29. Map of the Loos battlefield between Lens and La Bassée.
On 24 September, Haig and his corps commanders met with Gold. There was no chance of a favourable wind that day; but there was the possibility that there would be a breath of wind blowing from the west the following day. Haig grasped the opportunity: ‘The weather forecast … indicates that a west or south-west wind might be anticipated tomorrow, 25th September. All orders issued for the attack with gas will therefore hold good.’ Nevertheless, there was the possibility that the forecast could be wrong. With the assault timed to start at 6.30am, and the gas release at 5.50am, Haig and his staff were understandably nervous when at 5am there was hardly a breath of wind. Then, when his senior aide-de-camp, Major Fletcher, lit a cigarette, the puffs of smoke were seen to drift in exactly the opposite direction. For an expert opinion, Haig consulted with his gas officer, Lieutenant Colonel Foulkes, who confirmed that his men would not turn on the gas taps if there was a chance of the gas hanging close to the British trenches; that coupled with the fact that the breeze picked up from the south-west convinced Haig to commit to action:
FAIL-SAFES
Though Haig was committed to the use of gas, every precaution had been made to stop the release, if conditions or if the local environment were to change. There were telephone links, telegraphs and dispatch riders for higher commands. There were runners ready to pass on details to gas officers. Each of these officers also had typewritten slips of paper bearing the message: ‘attack postponed, taps NOT to be turned on until further notice.’ Foulkes had also provided his officers with the authority not to turn on the gas if local conditions were difficult.

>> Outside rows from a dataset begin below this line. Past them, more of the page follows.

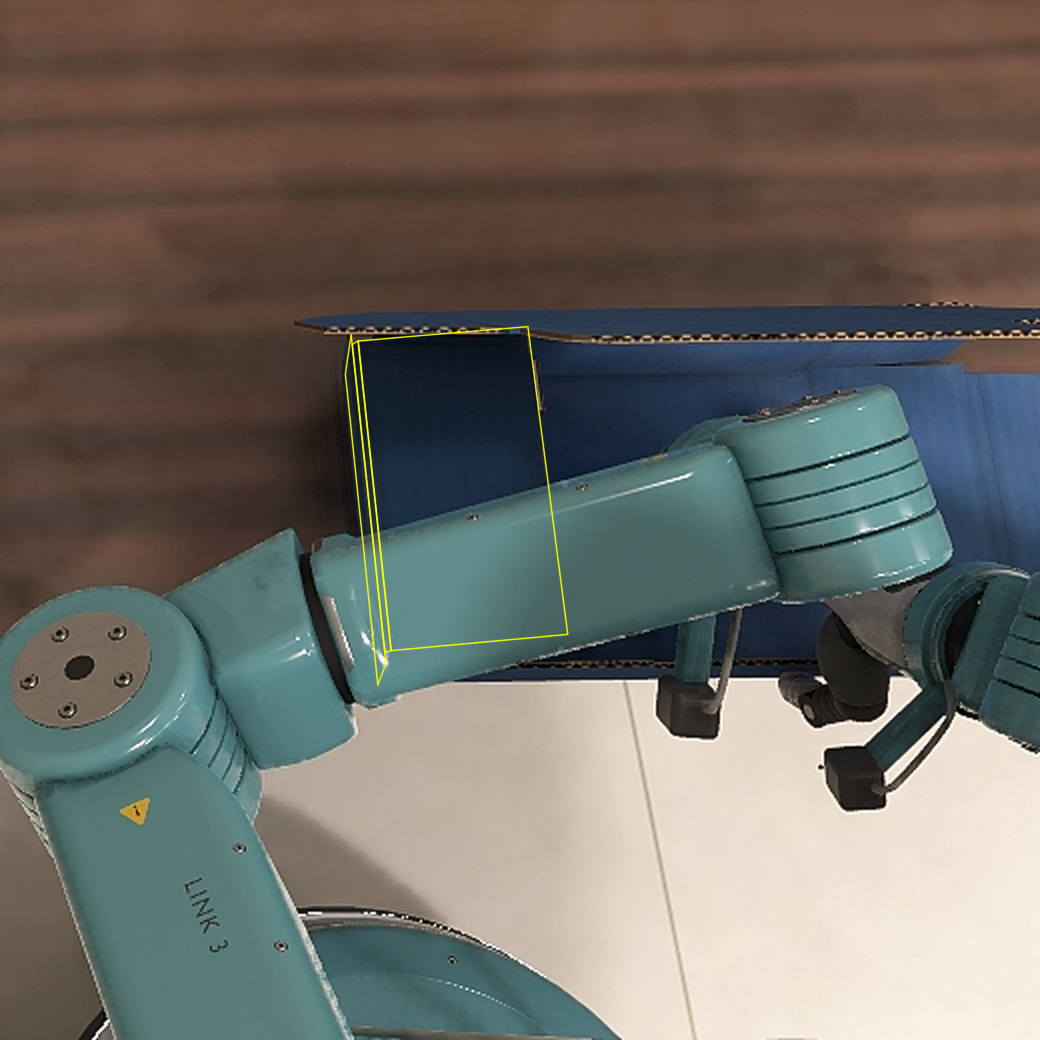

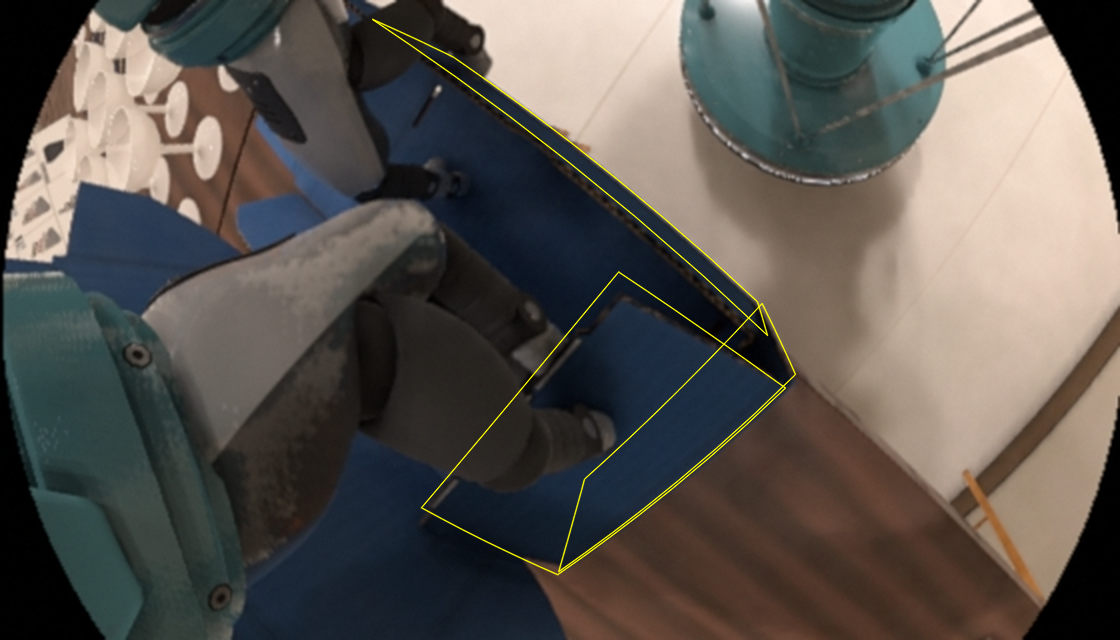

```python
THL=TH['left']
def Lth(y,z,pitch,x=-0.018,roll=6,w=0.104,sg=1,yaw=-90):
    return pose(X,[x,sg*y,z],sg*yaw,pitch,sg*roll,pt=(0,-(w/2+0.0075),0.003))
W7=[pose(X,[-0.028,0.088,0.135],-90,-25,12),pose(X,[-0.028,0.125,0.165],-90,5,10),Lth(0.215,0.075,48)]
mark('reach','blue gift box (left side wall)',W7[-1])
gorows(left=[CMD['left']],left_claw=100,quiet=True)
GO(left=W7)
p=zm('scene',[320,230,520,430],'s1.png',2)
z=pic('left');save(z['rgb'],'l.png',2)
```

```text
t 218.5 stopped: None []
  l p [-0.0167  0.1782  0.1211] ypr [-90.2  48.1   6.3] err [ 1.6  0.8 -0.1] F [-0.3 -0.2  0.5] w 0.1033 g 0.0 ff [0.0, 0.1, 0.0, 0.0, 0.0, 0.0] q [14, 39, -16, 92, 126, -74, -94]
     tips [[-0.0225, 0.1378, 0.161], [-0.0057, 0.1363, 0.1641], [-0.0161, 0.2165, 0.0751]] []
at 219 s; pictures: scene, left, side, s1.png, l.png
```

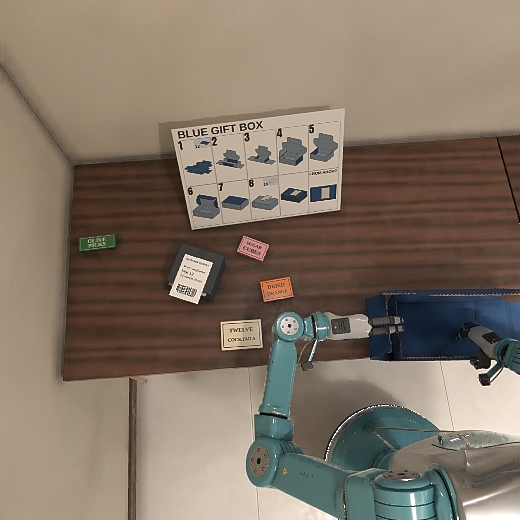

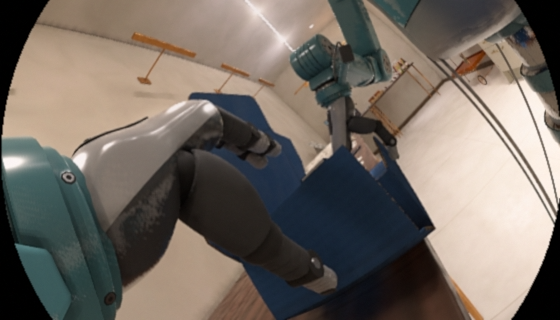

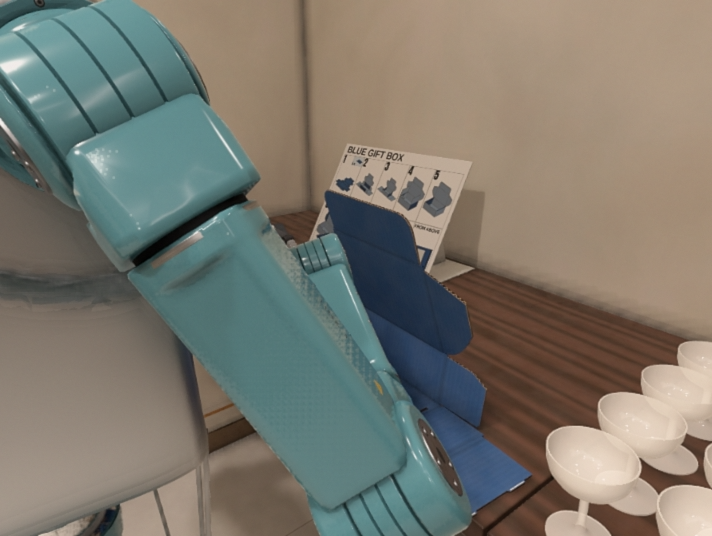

Zero hour arrived at last at 5.50am, and with a redoubled artillery bombardment the gas and smoke were released all along the front … the gas cloud was rolling steadily over towards the German lines … apart from the artillery drum-fire and the clouds of gas and smoke from eleven thousand candles, twenty-five thousand phosphorous hand-grenades were spurting out dense white fumes.

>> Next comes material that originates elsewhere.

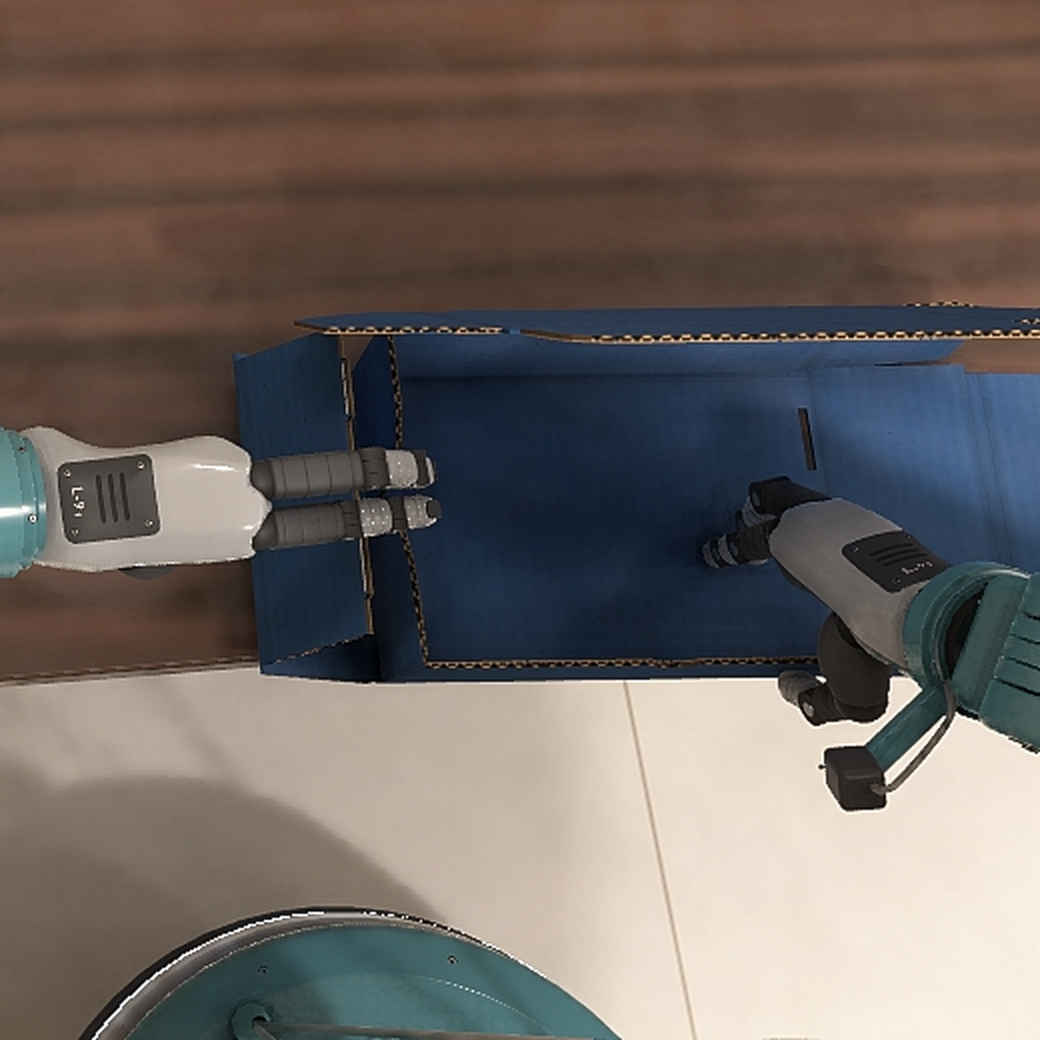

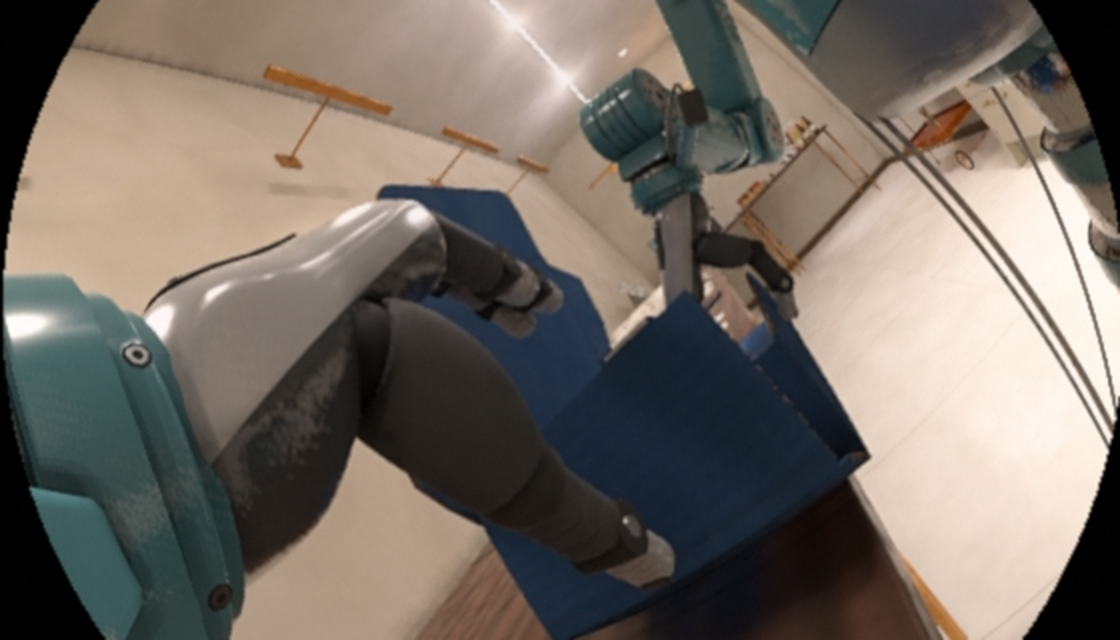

Lt Col C.H. Foulkes, Commanding RE Special Companies
The effect on the Germans was, nevertheless, variable:
The effect of the gas on our men, who were warned in time and who were able to put on their protective outfits, varied with density and the susceptibility of individuals. The smoke allowed some companies to be surprised … the masks then in use broke down under later waves. The formation of rust on the metal parts of the weapons, which had not been observed hitherto, made the guns and machine-guns useless.
War Diary, 6. Armee
25 September 1915: Opening day of the Battle of Loos
| 5.50am | Artillery bombardment of the German trenches along the battle front, in tandem with chlorine gas release |
25 September 1915: IV Corps
Attack on the frontage between Lens and the Vermelles–Hulluch road |
25 September 1915 |
5.50am | Chlorine gas release from cylinders; gas moves slowly towards the German lines in the south (47th Division front), but lingers to the north, in the 15th and 1st Divisional fronts. Gas taps are turned off on the Grenay Spur, the location of the 1st Divisional front, following British gas casualties |
6.20am | Gas taps turned on again; more British gas casualties in the 1st Division |
6.30am | Zero hour, men of the 1/18th Battalion, the London Regiment kick a football towards the German lines; farther north, the Scots of the King’s Own Scottish Borderers are piped out of their trenches by Piper Laidlaw, who would later that day receive the Victoria Cross for his actions. On the 1st Division front, attack is held up in front of Hulluch |
7.30am | Men of the 47th Division in position at the right of the line, securing the Double Crassier |
8am | Men of the 15th and 47th divisions largely clear the streets of Loos of German troops |
9am | Germans regain Bois Carré on the 1st Division front |
9.15am | Men of the 15th Division reach the Lens road |
9.30am | Hill 70 captured; inadvertent change in direction of the attacking troops towards Lens and Cité St Laurent |
10am | Loos village fully in British hands |
10.55am | Composite ‘Green’s Force’ attempts to carry the German lines to the north of the sector by frontal assault; it would be held |
11.30am | German reinforcements at Cité St Laurent push back the advanced British troops |
1pm | German counter-attack carries Hill 70 |
1.15pm | Major General Holland commits his 1st Division to an assault on Hulluch; assault continues for the rest of the day with little result. Hulluch would not fall |
The corps boundary of the Vermelles–Hulluch road would prove to be of the greatest significance in the coming battle. For the IV Corps, south of the road, there would be the greatest initial success; but with the expectation that there would be sufficient reserves to back them up, there was to be nothing left in reserve in the corps itself. The attack would be all or nothing.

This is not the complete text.